JAKARTA – Kalangan akademisi menilai isu ketegangan antara Tiongkok dan Taiwan merupakan isu relevan yang erat kaitannya dengan kepentingan nasional Indonesia dan negara-negara Perhimpunan Bangsa-Bangsa Asia Tenggara (ASEAN).
Oleh karena itu, kami mendesak Indonesia dan negara-negara ASEAN lainnya untuk mengambil langkah-langkah penting dalam menghadapi eskalasi situasi di Selat Taiwan akibat meningkatnya agresi Tiongkok, termasuk meningkatnya aktivitas militernya di kawasan ini dalam beberapa tahun terakhir.
Demikian kesimpulan dari diskusi akademis dengan topik “Ketegangan Selat Taiwan: Reaksi dan Implikasi Asia Tenggara bagi Indonesia” di Kampus Pascasarjana Universitas Paramadina yang terselenggara berkat kerjasama antara Lembaga Kebijakan Publik Paramadina (PPPI) dan Sinologi Indonesia. Forum FSI, Jakarta, Senin 5 Agustus 2024.
Hadir sebagai pembicara dalam diskusi tersebut adalah akademisi Indonesia yang berbasis di Australia dan Taiwan, Ratih Kapinawa, Ph.D., Associate Professor Hubungan Internasional Universitas Indonesia (UI), Proto Wardoyo, Ph.D., Associate Professor Hubungan Internasional di Universitas Paramadina. , Muhammad Iksan, S.E., M.M. Diskusi dimoderatori oleh Ristian Atriandi Sopriyanto, MA dan associate professor hubungan internasional IU yang juga asisten peneliti di FSI.
Dalam pemaparannya, Rate Kapinawa mencontohkan kasus penyitaan kapal nelayan Taiwan oleh Penjaga Pantai Tiongkok sebagai contoh nyata bahwa ketegangan antara Tiongkok dan Taiwan merupakan hal yang patut diwaspadai oleh Indonesia dan negara ASEAN lainnya.
“Tiga awak kapal nelayan tersebut adalah warga negara Indonesia.
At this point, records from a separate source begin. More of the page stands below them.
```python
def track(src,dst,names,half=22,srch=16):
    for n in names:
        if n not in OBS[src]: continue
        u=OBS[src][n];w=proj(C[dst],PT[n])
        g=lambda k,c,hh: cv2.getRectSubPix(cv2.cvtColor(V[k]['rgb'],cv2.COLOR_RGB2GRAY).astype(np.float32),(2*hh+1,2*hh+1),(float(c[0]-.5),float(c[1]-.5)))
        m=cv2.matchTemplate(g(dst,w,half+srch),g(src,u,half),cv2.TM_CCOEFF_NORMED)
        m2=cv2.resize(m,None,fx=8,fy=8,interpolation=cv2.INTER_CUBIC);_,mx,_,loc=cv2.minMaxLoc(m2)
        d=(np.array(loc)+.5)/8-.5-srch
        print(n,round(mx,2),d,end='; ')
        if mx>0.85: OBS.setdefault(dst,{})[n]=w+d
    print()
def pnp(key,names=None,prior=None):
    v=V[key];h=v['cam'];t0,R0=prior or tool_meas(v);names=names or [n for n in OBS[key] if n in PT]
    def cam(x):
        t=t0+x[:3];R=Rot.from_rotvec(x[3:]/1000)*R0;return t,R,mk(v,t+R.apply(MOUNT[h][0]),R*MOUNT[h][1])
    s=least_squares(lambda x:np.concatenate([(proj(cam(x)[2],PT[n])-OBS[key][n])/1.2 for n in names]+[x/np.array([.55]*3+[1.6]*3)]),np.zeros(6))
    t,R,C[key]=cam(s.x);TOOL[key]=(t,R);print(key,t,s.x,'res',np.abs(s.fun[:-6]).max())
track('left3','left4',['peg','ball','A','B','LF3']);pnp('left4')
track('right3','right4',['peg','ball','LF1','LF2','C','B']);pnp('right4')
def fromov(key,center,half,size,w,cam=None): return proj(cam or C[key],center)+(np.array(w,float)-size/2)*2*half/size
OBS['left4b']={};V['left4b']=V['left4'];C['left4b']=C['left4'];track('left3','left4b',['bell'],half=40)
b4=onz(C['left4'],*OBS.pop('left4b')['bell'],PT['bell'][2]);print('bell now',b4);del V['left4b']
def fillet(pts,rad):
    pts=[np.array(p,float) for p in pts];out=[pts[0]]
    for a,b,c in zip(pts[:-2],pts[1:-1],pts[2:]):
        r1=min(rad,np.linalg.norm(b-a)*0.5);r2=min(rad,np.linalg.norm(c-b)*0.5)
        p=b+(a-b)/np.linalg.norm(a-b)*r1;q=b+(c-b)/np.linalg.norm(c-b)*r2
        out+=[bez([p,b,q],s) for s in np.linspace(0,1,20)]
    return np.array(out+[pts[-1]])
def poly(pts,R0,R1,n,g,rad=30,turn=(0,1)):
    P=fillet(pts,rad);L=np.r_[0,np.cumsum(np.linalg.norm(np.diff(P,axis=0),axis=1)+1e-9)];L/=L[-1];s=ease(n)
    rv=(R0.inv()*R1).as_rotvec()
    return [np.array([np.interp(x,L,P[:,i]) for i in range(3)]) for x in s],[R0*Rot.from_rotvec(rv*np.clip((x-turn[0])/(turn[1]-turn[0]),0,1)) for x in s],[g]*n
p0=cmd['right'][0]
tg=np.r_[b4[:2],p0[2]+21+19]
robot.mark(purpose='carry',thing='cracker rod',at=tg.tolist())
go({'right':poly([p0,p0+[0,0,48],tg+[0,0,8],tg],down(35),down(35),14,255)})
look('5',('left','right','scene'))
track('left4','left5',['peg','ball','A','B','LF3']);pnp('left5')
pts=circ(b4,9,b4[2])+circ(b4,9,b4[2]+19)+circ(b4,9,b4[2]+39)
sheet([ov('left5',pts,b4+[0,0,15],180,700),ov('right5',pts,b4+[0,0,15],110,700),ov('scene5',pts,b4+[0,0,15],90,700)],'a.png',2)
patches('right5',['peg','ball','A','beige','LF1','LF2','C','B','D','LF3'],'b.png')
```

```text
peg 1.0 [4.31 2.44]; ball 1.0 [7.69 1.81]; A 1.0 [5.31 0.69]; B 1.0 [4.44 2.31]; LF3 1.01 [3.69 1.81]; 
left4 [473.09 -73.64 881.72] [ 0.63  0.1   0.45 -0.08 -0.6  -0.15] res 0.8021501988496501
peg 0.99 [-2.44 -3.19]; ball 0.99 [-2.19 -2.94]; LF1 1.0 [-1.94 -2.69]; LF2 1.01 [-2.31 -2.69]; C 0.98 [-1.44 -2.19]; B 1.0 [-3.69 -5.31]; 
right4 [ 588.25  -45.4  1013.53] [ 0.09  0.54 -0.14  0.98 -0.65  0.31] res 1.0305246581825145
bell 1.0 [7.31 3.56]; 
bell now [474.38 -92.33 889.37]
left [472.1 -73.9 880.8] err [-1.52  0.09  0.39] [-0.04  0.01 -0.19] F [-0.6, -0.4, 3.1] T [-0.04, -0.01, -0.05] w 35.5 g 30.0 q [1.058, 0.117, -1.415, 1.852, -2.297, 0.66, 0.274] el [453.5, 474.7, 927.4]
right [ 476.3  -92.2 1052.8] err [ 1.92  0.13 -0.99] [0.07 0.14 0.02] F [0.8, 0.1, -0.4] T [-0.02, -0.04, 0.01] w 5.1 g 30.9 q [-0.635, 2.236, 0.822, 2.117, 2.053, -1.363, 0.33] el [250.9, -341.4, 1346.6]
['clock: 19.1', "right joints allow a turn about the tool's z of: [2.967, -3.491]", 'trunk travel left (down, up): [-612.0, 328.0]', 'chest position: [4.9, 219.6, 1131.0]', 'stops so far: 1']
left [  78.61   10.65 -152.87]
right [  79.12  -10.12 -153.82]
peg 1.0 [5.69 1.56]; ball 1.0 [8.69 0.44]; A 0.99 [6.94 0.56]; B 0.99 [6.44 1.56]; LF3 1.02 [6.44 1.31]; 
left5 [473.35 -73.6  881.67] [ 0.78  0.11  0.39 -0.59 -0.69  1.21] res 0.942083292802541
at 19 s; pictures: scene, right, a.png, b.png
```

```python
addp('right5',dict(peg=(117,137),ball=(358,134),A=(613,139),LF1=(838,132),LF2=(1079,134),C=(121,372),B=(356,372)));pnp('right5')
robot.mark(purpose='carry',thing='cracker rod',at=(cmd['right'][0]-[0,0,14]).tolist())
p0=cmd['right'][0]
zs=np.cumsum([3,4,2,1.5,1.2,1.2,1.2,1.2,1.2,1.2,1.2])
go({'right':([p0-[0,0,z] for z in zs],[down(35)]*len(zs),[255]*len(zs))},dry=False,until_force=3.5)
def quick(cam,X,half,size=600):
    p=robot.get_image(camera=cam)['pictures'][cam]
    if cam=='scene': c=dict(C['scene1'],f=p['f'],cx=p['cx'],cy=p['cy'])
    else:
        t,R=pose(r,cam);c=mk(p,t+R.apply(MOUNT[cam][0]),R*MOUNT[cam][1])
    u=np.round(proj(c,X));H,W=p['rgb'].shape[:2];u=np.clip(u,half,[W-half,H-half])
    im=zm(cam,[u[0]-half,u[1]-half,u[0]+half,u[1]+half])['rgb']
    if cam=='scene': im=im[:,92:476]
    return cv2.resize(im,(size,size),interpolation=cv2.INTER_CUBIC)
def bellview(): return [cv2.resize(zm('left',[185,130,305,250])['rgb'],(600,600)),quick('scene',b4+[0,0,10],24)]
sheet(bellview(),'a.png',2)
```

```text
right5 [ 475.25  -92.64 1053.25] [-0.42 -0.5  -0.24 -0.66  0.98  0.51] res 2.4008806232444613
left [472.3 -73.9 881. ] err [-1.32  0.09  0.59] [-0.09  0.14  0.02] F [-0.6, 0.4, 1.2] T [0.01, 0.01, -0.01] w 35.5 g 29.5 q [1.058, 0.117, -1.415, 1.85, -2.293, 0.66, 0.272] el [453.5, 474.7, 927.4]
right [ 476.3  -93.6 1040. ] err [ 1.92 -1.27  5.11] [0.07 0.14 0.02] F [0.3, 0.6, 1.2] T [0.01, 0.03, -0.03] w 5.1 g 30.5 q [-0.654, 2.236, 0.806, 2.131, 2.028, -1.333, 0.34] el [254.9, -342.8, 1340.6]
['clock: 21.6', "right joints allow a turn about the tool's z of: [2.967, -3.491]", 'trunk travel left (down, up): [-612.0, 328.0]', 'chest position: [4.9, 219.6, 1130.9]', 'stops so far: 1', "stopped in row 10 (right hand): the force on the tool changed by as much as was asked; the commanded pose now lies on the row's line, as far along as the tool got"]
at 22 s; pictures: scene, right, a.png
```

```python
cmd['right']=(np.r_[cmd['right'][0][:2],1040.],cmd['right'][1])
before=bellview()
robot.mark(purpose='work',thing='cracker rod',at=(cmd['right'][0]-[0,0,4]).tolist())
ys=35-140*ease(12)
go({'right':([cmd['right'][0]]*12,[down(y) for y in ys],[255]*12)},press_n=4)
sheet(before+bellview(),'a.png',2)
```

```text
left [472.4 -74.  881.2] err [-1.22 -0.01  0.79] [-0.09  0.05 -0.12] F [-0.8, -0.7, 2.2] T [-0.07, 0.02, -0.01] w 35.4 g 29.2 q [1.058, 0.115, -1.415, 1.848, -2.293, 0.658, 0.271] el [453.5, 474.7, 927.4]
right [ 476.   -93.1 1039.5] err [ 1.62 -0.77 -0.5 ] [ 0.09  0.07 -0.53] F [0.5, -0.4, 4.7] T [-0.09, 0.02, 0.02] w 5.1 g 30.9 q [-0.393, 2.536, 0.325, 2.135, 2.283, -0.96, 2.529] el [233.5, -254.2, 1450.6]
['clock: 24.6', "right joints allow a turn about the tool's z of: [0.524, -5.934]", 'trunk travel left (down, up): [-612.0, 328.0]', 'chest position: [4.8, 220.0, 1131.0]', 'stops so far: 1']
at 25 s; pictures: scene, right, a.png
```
Hal ini mengharuskan Indonesia berkomunikasi dengan China dan Taiwan untuk menjamin keselamatan mereka,” tambahnya.
Selain itu, Rate juga mengungkapkan bahwa ketegangan antara China dan Taiwan di Selat Taiwan akan berdampak sangat serius bagi negara-negara ASEAN. Di satu sisi, pengetatan situasi di Selat Taiwan akan membuka pintu persaingan kekuatan besar, yang tentu saja akan berdampak pada kawasan Asia Tenggara.
Sebaliknya, jika konflik terjadi di kawasan di atas, besar kemungkinan akan ada kubu di ASEAN. Kamboja, Laos, dan Myanmar kemungkinan besar akan mendukung Tiongkok, sedangkan Vietnam dan Filipina kemungkinan besar akan menentang Tiongkok, sementara Indonesia, Singapura, Malaysia, dan Thailand masih menjadi tanda tanya.
Sementara itu, di sisi ekonomi, Ratte menekankan pentingnya pemerintah ASEAN memikirkan apa yang harus dilakukan terhadap 700.000 warga negara ASEAN yang saat ini bekerja atau belajar di Taiwan. Sekadar informasi, 300.000 imigran di Taiwan berasal dari Indonesia.
Untuk itu, Rate menilai sangat penting bagi negara-negara ASEAN untuk mengambil langkah lebih lanjut guna menjamin stabilitas di Selat Taiwan. Menurut Rate, penting untuk memperkuat dialog jalur dua, yang tidak hanya mencakup pegawai negeri sipil, tetapi juga akademisi dan komunitas pengetahuan.